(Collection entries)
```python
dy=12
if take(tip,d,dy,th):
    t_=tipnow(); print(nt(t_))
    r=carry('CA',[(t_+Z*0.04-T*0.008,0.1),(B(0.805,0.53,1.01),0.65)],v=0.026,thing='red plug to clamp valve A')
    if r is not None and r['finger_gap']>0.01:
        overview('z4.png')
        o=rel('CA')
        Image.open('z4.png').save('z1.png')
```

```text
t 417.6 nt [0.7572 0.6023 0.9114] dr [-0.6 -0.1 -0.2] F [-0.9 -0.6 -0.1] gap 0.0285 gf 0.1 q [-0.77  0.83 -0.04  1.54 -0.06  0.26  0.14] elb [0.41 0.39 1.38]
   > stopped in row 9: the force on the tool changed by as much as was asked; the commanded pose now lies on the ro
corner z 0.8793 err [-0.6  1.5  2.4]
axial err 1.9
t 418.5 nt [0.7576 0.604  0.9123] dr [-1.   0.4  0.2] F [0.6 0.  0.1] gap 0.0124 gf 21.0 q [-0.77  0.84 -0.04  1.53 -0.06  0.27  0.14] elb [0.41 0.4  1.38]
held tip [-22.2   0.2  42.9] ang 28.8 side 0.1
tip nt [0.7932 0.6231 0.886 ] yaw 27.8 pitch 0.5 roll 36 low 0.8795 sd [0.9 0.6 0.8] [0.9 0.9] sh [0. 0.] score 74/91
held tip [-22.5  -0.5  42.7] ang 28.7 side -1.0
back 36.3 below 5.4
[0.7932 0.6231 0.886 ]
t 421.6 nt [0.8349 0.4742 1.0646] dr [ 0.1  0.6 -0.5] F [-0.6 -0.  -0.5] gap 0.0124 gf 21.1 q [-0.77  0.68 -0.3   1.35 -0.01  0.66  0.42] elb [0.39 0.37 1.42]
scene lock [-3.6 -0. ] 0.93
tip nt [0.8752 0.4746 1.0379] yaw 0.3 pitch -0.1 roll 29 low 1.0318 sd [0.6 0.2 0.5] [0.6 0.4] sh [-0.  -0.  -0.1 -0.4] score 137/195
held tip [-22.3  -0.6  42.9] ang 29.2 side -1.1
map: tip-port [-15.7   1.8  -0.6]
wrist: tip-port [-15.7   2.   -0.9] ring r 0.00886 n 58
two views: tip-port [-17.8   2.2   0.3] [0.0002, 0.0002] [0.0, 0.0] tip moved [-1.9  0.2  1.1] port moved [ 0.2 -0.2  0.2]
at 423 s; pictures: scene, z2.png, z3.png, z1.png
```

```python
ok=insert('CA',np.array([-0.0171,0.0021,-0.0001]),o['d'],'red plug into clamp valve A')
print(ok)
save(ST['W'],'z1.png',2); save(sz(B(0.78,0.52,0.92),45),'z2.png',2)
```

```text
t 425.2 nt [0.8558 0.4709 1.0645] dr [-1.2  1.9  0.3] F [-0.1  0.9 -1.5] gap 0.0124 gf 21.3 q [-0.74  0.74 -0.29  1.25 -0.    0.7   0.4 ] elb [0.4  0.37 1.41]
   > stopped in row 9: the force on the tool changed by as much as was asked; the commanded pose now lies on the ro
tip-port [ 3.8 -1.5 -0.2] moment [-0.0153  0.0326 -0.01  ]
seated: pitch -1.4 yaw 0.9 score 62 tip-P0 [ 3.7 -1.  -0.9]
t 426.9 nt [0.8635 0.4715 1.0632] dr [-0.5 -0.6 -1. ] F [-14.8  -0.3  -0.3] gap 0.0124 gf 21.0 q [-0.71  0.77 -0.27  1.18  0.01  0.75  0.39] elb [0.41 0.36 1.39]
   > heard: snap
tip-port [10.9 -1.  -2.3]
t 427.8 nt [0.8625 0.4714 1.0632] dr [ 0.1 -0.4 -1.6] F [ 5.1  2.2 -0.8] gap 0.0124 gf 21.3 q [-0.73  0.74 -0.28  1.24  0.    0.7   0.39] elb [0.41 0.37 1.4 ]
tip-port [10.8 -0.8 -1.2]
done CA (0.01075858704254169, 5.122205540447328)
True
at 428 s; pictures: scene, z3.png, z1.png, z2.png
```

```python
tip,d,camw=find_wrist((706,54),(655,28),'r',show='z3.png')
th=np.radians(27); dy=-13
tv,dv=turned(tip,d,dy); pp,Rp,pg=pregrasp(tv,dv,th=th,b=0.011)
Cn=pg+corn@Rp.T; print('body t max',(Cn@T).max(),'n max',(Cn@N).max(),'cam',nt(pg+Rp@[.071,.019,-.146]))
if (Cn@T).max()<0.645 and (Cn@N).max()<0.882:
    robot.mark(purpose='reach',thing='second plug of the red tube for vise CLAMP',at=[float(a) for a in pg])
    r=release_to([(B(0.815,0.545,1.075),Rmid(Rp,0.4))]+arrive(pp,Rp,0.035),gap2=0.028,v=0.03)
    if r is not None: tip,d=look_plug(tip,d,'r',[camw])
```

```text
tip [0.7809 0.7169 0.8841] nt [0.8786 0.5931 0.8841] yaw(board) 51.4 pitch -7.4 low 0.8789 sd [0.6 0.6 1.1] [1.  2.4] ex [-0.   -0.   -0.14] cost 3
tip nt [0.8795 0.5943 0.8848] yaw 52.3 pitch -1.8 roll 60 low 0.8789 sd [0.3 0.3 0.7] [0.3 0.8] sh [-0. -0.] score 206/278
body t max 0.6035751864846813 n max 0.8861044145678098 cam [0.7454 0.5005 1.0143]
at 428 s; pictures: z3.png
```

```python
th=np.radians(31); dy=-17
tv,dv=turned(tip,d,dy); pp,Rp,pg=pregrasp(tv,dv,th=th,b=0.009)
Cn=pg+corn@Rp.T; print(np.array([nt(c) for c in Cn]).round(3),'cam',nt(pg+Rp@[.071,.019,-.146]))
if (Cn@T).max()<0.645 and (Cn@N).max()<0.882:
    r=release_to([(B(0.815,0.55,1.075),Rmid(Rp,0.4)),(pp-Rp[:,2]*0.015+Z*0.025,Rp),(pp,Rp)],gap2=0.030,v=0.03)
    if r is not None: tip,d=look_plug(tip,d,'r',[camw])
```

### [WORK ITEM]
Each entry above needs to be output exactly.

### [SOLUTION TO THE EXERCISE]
```python
dy=12
if take(tip,d,dy,th):
    t_=tipnow(); print(nt(t_))
    r=carry('CA',[(t_+Z*0.04-T*0.008,0.1),(B(0.805,0.53,1.01),0.65)],v=0.026,thing='red plug to clamp valve A')
    if r is not None and r['finger_gap']>0.01:
        overview('z4.png')
        o=rel('CA')
        Image.open('z4.png').save('z1.png')
```

```text
t 417.6 nt [0.7572 0.6023 0.9114] dr [-0.6 -0.1 -0.2] F [-0.9 -0.6 -0.1] gap 0.0285 gf 0.1 q [-0.77  0.83 -0.04  1.54 -0.06  0.26  0.14] elb [0.41 0.39 1.38]
   > stopped in row 9: the force on the tool changed by as much as was asked; the commanded pose now lies on the ro
corner z 0.8793 err [-0.6  1.5  2.4]
axial err 1.9
t 418.5 nt [0.7576 0.604  0.9123] dr [-1.   0.4  0.2] F [0.6 0.  0.1] gap 0.0124 gf 21.0 q [-0.77  0.84 -0.04  1.53 -0.06  0.27  0.14] elb [0.41 0.4  1.38]
held tip [-22.2   0.2  42.9] ang 28.8 side 0.1
tip nt [0.7932 0.6231 0.886 ] yaw 27.8 pitch 0.5 roll 36 low 0.8795 sd [0.9 0.6 0.8] [0.9 0.9] sh [0. 0.] score 74/91
held tip [-22.5  -0.5  42.7] ang 28.7 side -1.0
back 36.3 below 5.4
[0.7932 0.6231 0.886 ]
t 421.6 nt [0.8349 0.4742 1.0646] dr [ 0.1  0.6 -0.5] F [-0.6 -0.  -0.5] gap 0.0124 gf 21.1 q [-0.77  0.68 -0.3   1.35 -0.01  0.66  0.42] elb [0.39 0.37 1.42]
scene lock [-3.6 -0. ] 0.93
tip nt [0.8752 0.4746 1.0379] yaw 0.3 pitch -0.1 roll 29 low 1.0318 sd [0.6 0.2 0.5] [0.6 0.4] sh [-0.  -0.  -0.1 -0.4] score 137/195
held tip [-22.3  -0.6  42.9] ang 29.2 side -1.1
map: tip-port [-15.7   1.8  -0.6]
wrist: tip-port [-15.7   2.   -0.9] ring r 0.00886 n 58
two views: tip-port [-17.8   2.2   0.3] [0.0002, 0.0002] [0.0, 0.0] tip moved [-1.9  0.2  1.1] port moved [ 0.2 -0.2  0.2]
at 423 s; pictures: scene, z2.png, z3.png, z1.png
```

```python
ok=insert('CA',np.array([-0.0171,0.0021,-0.0001]),o['d'],'red plug into clamp valve A')
print(ok)
save(ST['W'],'z1.png',2); save(sz(B(0.78,0.52,0.92),45),'z2.png',2)
```

```text
t 425.2 nt [0.8558 0.4709 1.0645] dr [-1.2  1.9  0.3] F [-0.1  0.9 -1.5] gap 0.0124 gf 21.3 q [-0.74  0.74 -0.29  1.25 -0.    0.7   0.4 ] elb [0.4  0.37 1.41]
   > stopped in row 9: the force on the tool changed by as much as was asked; the commanded pose now lies on the ro
tip-port [ 3.8 -1.5 -0.2] moment [-0.0153  0.0326 -0.01  ]
seated: pitch -1.4 yaw 0.9 score 62 tip-P0 [ 3.7 -1.  -0.9]
t 426.9 nt [0.8635 0.4715 1.0632] dr [-0.5 -0.6 -1. ] F [-14.8  -0.3  -0.3] gap 0.0124 gf 21.0 q [-0.71  0.77 -0.27  1.18  0.01  0.75  0.39] elb [0.41 0.36 1.39]
   > heard: snap
tip-port [10.9 -1.  -2.3]
t 427.8 nt [0.8625 0.4714 1.0632] dr [ 0.1 -0.4 -1.6] F [ 5.1  2.2 -0.8] gap 0.0124 gf 21.3 q [-0.73  0.74 -0.28  1.24  0.    0.7   0.39] elb [0.41 0.37 1.4 ]
tip-port [10.8 -0.8 -1.2]
done CA (0.01075858704254169, 5.122205540447328)
True
at 428 s; pictures: scene, z3.png, z1.png, z2.png
```

```python
tip,d,camw=find_wrist((706,54),(655,28),'r',show='z3.png')
th=np.radians(27); dy=-13
tv,dv=turned(tip,d,dy); pp,Rp,pg=pregrasp(tv,dv,th=th,b=0.011)
Cn=pg+corn@Rp.T; print('body t max',(Cn@T).max(),'n max',(Cn@N).max(),'cam',nt(pg+Rp@[.071,.019,-.146]))
if (Cn@T).max()<0.645 and (Cn@N).max()<0.882:
    robot.mark(purpose='reach',thing='second plug of the red tube for vise CLAMP',at=[float(a) for a in pg])
    r=release_to([(B(0.815,0.545,1.075),Rmid(Rp,0.4))]+arrive(pp,Rp,0.035),gap2=0.028,v=0.03)
    if r is not None: tip,d=look_plug(tip,d,'r',[camw])
```

```text
tip [0.7809 0.7169 0.8841] nt [0.8786 0.5931 0.8841] yaw(board) 51.4 pitch -7.4 low 0.8789 sd [0.6 0.6 1.1] [1.  2.4] ex [-0.   -0.   -0.14] cost 3
tip nt [0.8795 0.5943 0.8848] yaw 52.3 pitch -1.8 roll 60 low 0.8789 sd [0.3 0.3 0.7] [0.3 0.8] sh [-0. -0.] score 206/278
body t max 0.6035751864846813 n max 0.8861044145678098 cam [0.7454 0.5005 1.0143]
at 428 s; pictures: z3.png
```

```python
th=np.radians(31); dy=-17
tv,dv=turned(tip,d,dy); pp,Rp,pg=pregrasp(tv,dv,th=th,b=0.009)
Cn=pg+corn@Rp.T; print(np.array([nt(c) for c in Cn]).round(3),'cam',nt(pg+Rp@[.071,.019,-.146]))
if (Cn@T).max()<0.645 and (Cn@N).max()<0.882:
    r=release_to([(B(0.815,0.55,1.075),Rmid(Rp,0.4)),(pp-Rp[:,2]*0.015+Z*0.025,Rp),(pp,Rp)],gap2=0.030,v=0.03)
    if r is not None: tip,d=look_plug(tip,d,'r',[camw])
```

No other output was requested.